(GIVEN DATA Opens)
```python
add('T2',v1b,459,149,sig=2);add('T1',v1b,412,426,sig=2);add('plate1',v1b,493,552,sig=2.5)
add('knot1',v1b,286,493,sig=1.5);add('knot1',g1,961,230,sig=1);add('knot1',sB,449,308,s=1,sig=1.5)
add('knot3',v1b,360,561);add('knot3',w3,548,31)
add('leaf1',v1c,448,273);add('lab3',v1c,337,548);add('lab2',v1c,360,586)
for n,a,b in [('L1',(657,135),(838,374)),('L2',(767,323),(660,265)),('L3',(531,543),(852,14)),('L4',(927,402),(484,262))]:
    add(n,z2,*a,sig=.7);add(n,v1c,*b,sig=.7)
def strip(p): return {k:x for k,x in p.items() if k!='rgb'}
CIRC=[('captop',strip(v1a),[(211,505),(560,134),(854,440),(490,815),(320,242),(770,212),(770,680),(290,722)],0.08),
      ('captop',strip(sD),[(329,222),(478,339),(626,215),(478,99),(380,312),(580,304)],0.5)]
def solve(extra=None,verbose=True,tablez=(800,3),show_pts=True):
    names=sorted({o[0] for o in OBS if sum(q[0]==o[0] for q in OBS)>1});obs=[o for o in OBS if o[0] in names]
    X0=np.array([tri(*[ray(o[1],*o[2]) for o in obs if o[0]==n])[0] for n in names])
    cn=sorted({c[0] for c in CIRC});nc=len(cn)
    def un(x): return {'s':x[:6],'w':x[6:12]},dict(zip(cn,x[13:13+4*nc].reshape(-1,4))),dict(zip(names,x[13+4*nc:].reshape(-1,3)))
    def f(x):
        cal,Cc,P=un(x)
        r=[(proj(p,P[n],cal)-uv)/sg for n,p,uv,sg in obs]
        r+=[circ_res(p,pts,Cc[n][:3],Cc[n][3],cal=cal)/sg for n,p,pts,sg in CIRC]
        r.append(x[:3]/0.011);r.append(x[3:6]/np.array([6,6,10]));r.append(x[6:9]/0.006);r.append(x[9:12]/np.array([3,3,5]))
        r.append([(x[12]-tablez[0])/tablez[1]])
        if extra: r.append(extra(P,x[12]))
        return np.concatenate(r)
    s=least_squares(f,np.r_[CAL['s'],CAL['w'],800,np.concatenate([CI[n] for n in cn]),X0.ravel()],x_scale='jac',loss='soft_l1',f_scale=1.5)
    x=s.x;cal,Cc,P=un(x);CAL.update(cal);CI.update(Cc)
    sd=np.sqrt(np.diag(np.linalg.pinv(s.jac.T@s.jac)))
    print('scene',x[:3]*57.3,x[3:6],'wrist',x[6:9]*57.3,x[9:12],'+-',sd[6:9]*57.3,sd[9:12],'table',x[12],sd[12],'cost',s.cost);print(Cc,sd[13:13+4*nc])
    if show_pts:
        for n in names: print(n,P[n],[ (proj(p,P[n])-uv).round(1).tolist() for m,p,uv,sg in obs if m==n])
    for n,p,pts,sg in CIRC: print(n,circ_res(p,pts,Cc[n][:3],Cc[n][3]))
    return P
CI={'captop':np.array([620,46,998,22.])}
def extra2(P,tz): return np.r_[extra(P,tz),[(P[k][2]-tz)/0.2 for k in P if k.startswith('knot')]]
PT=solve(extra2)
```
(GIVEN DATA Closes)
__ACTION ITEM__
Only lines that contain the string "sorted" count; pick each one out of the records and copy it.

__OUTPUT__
    names=sorted({o[0] for o in OBS if sum(q[0]==o[0] for q in OBS)>1});obs=[o for o in OBS if o[0] in names]
    cn=sorted({c[0] for c in CIRC});nc=len(cn)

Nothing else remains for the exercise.